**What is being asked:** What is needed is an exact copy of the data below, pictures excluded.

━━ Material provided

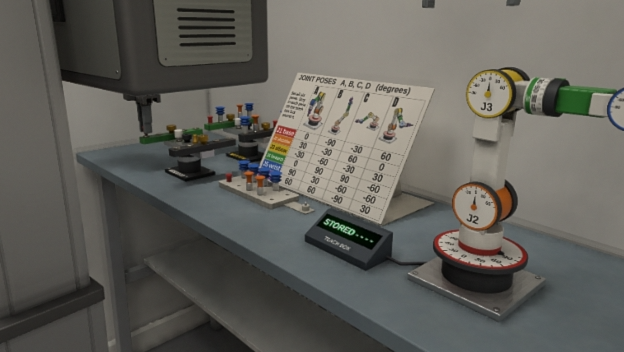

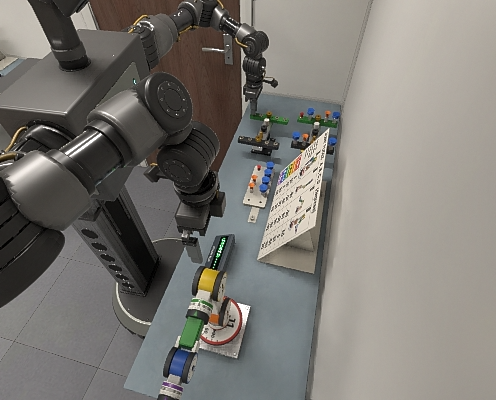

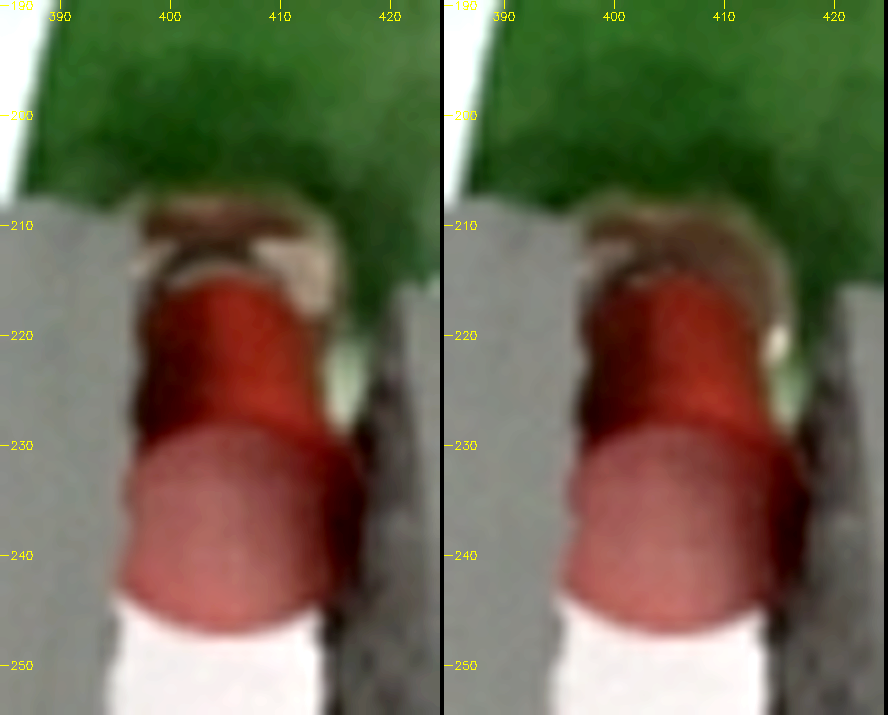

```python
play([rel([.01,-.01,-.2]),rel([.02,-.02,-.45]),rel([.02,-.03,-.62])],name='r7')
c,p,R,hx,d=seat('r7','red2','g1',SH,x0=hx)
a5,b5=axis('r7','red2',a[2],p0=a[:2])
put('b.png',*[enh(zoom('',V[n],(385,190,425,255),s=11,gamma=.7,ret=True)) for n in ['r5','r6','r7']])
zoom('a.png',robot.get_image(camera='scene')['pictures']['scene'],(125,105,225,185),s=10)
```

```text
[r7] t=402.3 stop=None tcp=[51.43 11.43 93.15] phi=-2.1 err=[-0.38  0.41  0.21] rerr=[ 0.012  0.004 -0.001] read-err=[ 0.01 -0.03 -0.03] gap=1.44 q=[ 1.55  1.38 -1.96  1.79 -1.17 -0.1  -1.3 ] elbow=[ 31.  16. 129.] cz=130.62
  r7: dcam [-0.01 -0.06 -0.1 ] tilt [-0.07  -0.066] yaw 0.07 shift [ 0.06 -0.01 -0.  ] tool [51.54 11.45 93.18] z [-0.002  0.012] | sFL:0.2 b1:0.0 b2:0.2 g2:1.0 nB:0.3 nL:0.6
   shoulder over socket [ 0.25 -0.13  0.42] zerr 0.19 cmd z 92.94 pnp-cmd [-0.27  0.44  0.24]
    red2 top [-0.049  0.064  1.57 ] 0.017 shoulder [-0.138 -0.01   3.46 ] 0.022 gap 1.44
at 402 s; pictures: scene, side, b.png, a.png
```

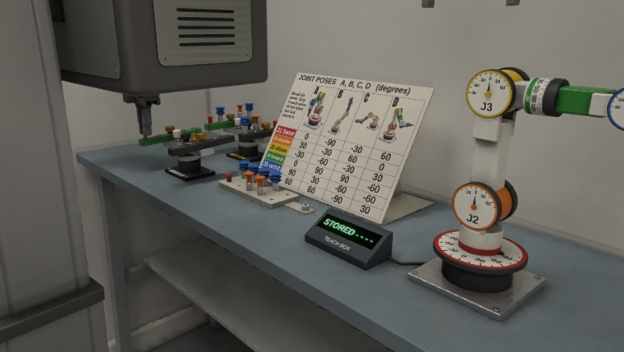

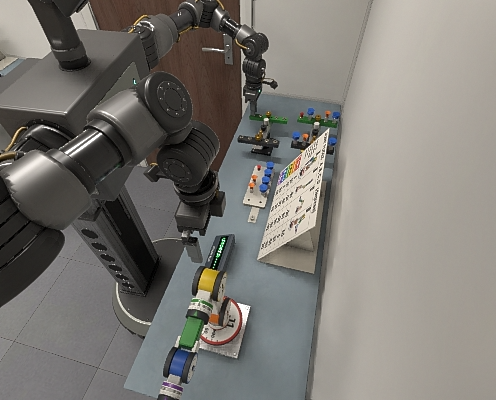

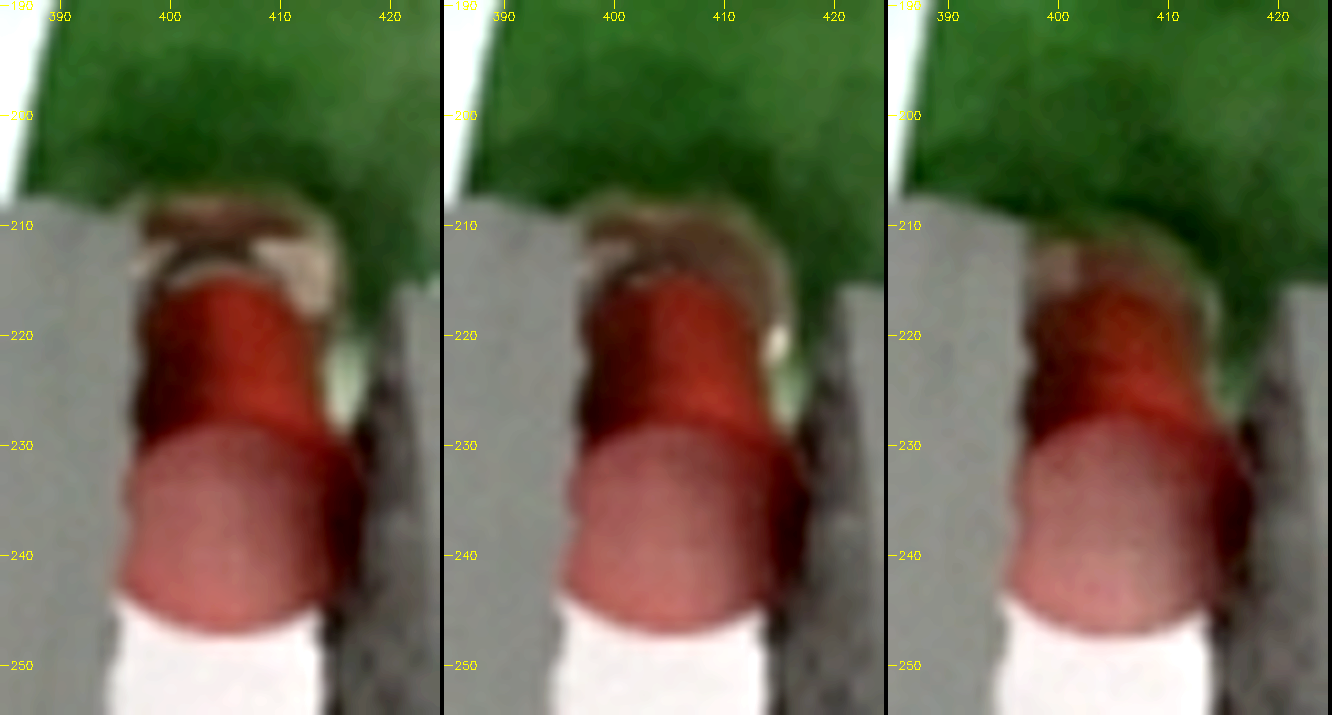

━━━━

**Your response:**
```python
play([rel([.01,-.01,-.2]),rel([.02,-.02,-.45]),rel([.02,-.03,-.62])],name='r7')
c,p,R,hx,d=seat('r7','red2','g1',SH,x0=hx)
a5,b5=axis('r7','red2',a[2],p0=a[:2])
put('b.png',*[enh(zoom('',V[n],(385,190,425,255),s=11,gamma=.7,ret=True)) for n in ['r5','r6','r7']])
zoom('a.png',robot.get_image(camera='scene')['pictures']['scene'],(125,105,225,185),s=10)
```

```text
[r7] t=402.3 stop=None tcp=[51.43 11.43 93.15] phi=-2.1 err=[-0.38  0.41  0.21] rerr=[ 0.012  0.004 -0.001] read-err=[ 0.01 -0.03 -0.03] gap=1.44 q=[ 1.55  1.38 -1.96  1.79 -1.17 -0.1  -1.3 ] elbow=[ 31.  16. 129.] cz=130.62
  r7: dcam [-0.01 -0.06 -0.1 ] tilt [-0.07  -0.066] yaw 0.07 shift [ 0.06 -0.01 -0.  ] tool [51.54 11.45 93.18] z [-0.002  0.012] | sFL:0.2 b1:0.0 b2:0.2 g2:1.0 nB:0.3 nL:0.6
   shoulder over socket [ 0.25 -0.13  0.42] zerr 0.19 cmd z 92.94 pnp-cmd [-0.27  0.44  0.24]
    red2 top [-0.049  0.064  1.57 ] 0.017 shoulder [-0.138 -0.01   3.46 ] 0.022 gap 1.44
at 402 s; pictures: scene, side, b.png, a.png
```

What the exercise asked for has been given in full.